Disengaging involves moving away from a situation to reduce its emotional intensity. At a family gathering, you might leave the room rather than listen to a relative's tasteless political rant. Or you might just focus hard on thinking about something else.

As the name suggests, acceptance involves "accepting a situation you are in or how you feel about it," Eldesouky says. You might work to make peace with the fact that you disagree with your relative. Or you could practice reappraisal by reframing your thinking about the situation in a more constructive way. Maybe encountering this relative becomes your motivation to support causes that you care about. Social sharing involves genuinely expressing your emotions with others.

Sometimes, we fail to regulate our emotions or choose a strategy that does more harm than good. For example, hiding our emotions can often create a distance between us and others, taking a toll on our health. In certain cases, we might choose to regulate our emotions in a certain way to achieve "prosocial goals," meaning we regulate our emotions to benefit other people. "Doing this can sometimes negatively impact us personally, but it can also be a way that we care for each other," Eldesouky says.

Putting It All Together

No single strategy is entirely good or bad. Even suppression can be appropriate in certain moments. For example, we might use it to keep ourselves from laughing at a funeral. Instead, we should work on leveraging different strategies at different moments.

Eldesouky summarizes, "If people want to feel better in the short term, then the most effective strategies will usually involve disengaging from the situation. However, once things have calmed down, it will be better in the long term to use strategies that involve engaging with the situation, such as reappraisal and acceptance."

As with any skill, Eldesouky reminds us that with emotional regulation, practice makes perfect: "We can improve our emotional regulation skills by practicing becoming more aware of our emotions and even identifying the sources of those emotions." Eldesouky adds, "I would encourage people to think about different strategy options, identify which of these are available, and think through the pros and cons of each. Which option might make them feel better, if feeling better is their goal?"

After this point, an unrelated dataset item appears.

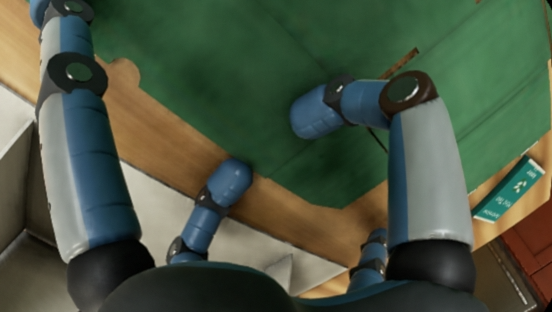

"We are now pushing to understand the nuances of emotional regulation, such as when a strategy is most beneficial and for whom."

Influences on Emotional Regulation: Culture and Religion

Culture shapes the extent to which people use different emotional regulation strategies, and social norms can help determine when
a strategy is culturally appropriate to use. Although most of the research on emotional regulation has been done in the United States, there is growing research that cultural differences in emotional regulation might not be as large as we think. It's hard to say exactly why that is. It could be that the effects of globalization and enhanced cultural exposure have made cultures more similar over time. It could also be that cultural differences in emotional regulation were never that large to begin with. It is hard to know for sure without having earlier studies of emotional regulation across cultures to make comparisons over time.

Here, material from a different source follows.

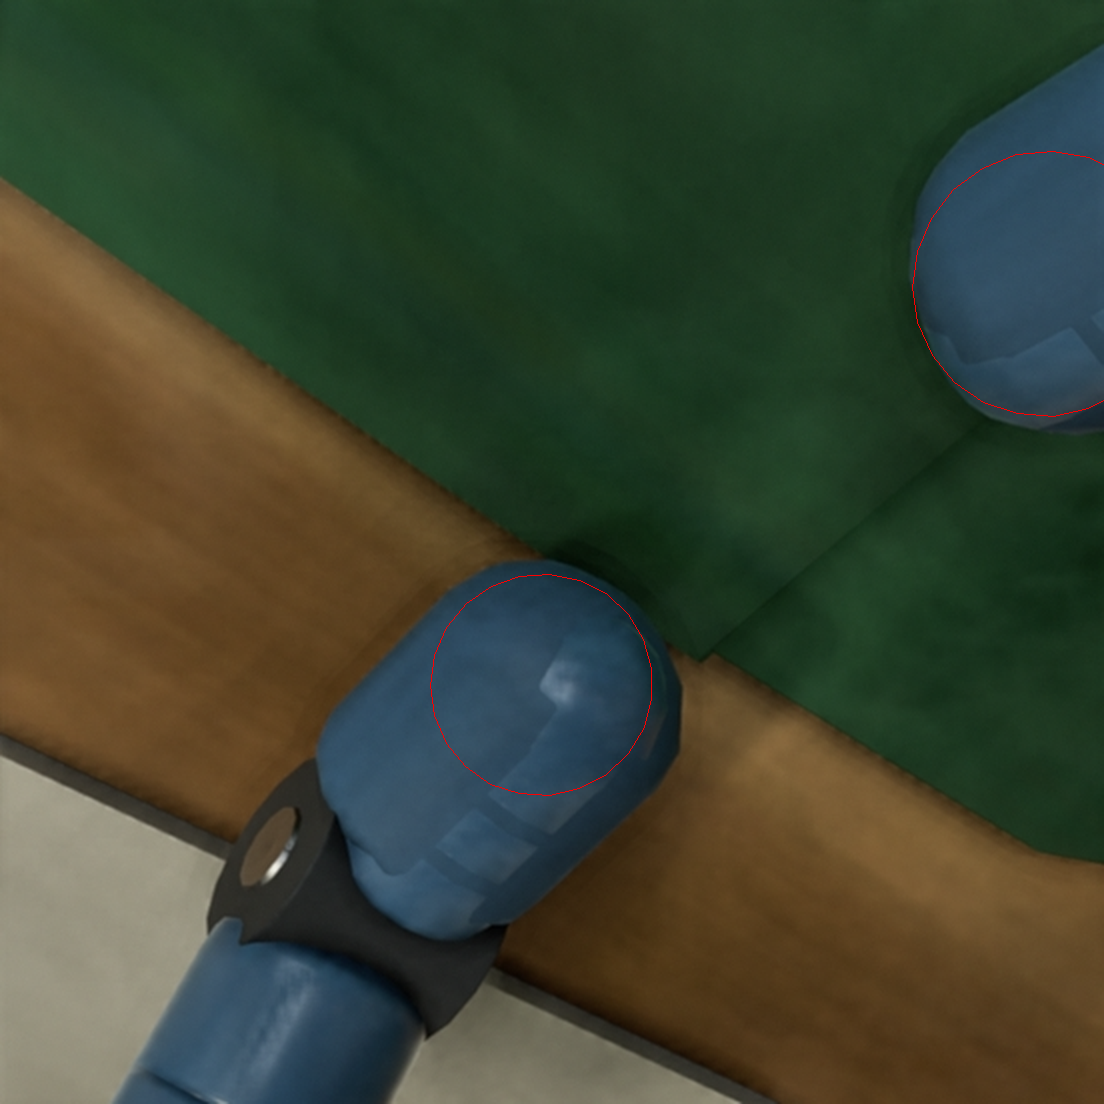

Religion is not typically included in the research on emotional regulation. While religion is not the same as culture, it is an important part of many cultures, including Egypt. Religion is important to consider in the study of emotional regulation because it shapes how people view the world and process their experiences, including emotional ones. For instance, people could use religious rituals such as prayer to regulate their emotions. Even neutral strategies, such as reappraisal, can be shaped by religion. For example, a person could reframe their perception of a challenging situation by attributing it to God's will.